Kepala Bidang Penanganan Kedaruratan Badan Penanggulangan Bencana Daerah (BPBD) Sumsel, Ansori, Selasa, mengatakan banjir diakibatkan intensitas hujan yang tinggi sehingga merendam 1.407 unit rumah di 22 desa dan 3 kelurahan.
Menurutnya tidak ada korban jiwa dalam bencana alam tersebut, namun banjir merusak 1 bangunan SD, merusak 3 jembatan gantung penghubung antardesa, dan merendam 143 hektare perkebunan.

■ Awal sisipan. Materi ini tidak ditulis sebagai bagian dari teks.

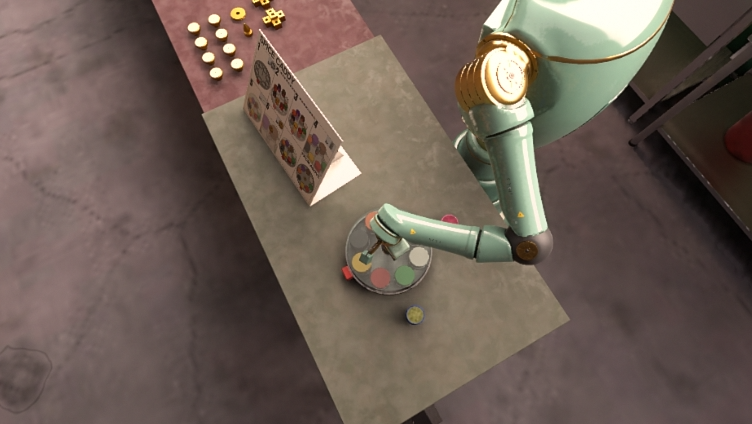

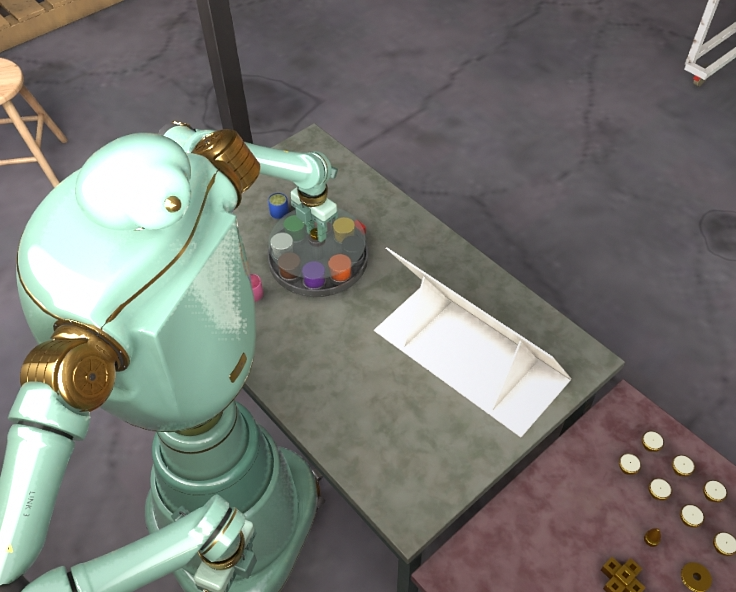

Dari empat kecamatan terdampak, Kecamatan Muara Kelingi menjadi yang terparah, setidaknya banjir merendam Desa Bingin Junggut (1.174 jiwa), Lubuk Tua (1.026 jiwa), Lubuk Muda (49 jiwa), Suka Menang (40 jiwa), Pulau Panggung (795 jiwa), Mandi Aur (129 jiwa), Binjai (40 jiwa), Kembang (1.318 jiwa), Tanjung (204 jiwa) dan Kelurahan Muara Kelingi (1.472 jiwa).
Lalu di Kecamatan Muara Lakitan banjir merendam Desa Pendingan (300 jiwa), Semangus (1.136 jiwa), Semangus Lama (1.278) jiwa, Sungai Pinang (1.308 jiwa), Semangus Lama (1.500 jiwa), Semeteh (1.500 jiwa), Prabumulih (375 rusak), Lubuk Pandan (953 jiwa, Muara Rengas (211 jiwa), dan Kelurahan Muara Lakitan (1.966 jiwa).

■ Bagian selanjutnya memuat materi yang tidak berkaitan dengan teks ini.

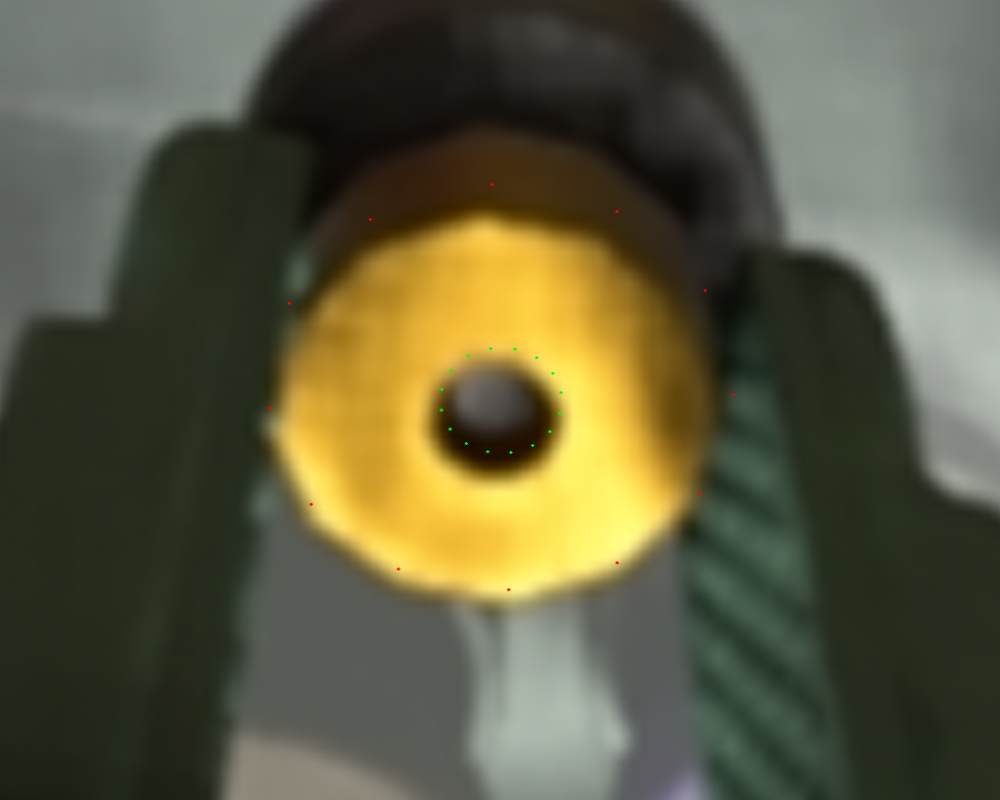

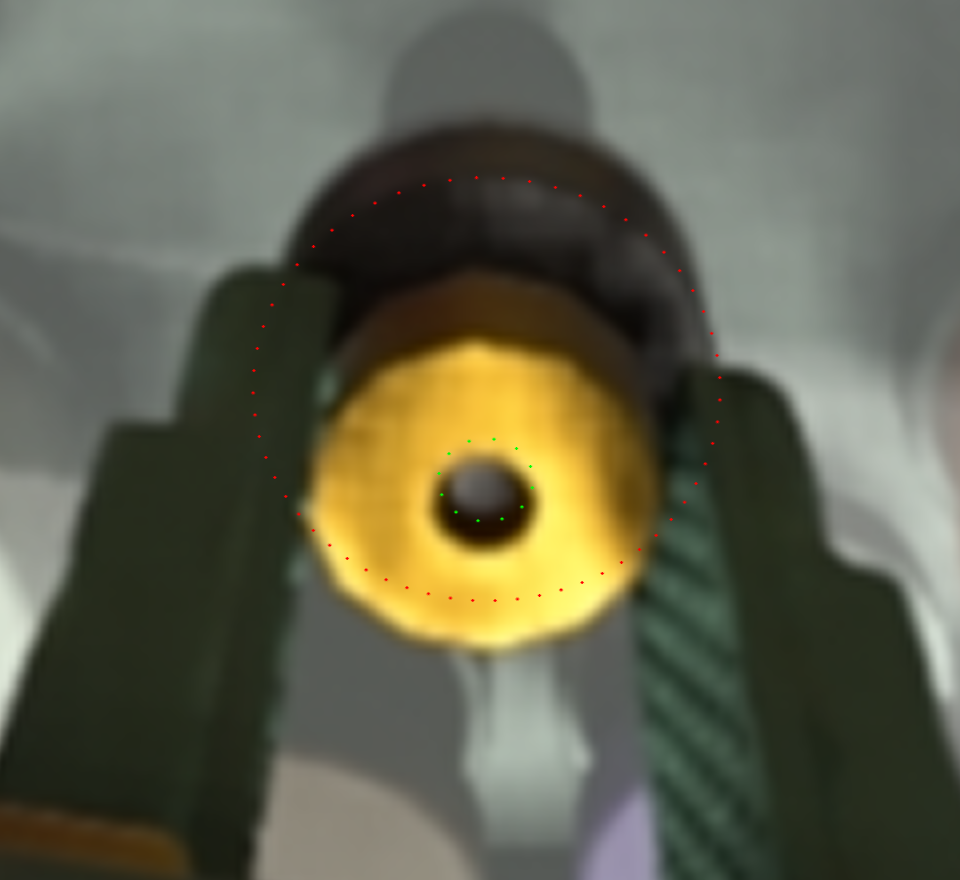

Sisanya banjir di Kecamatan Bulan Tengah Suku (BTS) Ulu Cecar merendam Desa Mulyoharjo (10 KK), Pangkalan Tarum (37 KK), Pelawe (30 KK), Sembatu Jaya, Kelurahan Bangun Jaya (27 KK), dan Desa Suka Merindu di Kecamatan Suku Tengah Lakitan Ulu Trawas (30 KK).
“BPBD sudah kirimkan bantuan dari Pemprov Sumsel berupa 688 paket makanan (susu, biskuit, gula, mi instan, sarden), 45 paket makanan siap saji dan 45 paket makanan tambahan gizi,” tambah Ansori, dikutip Antara.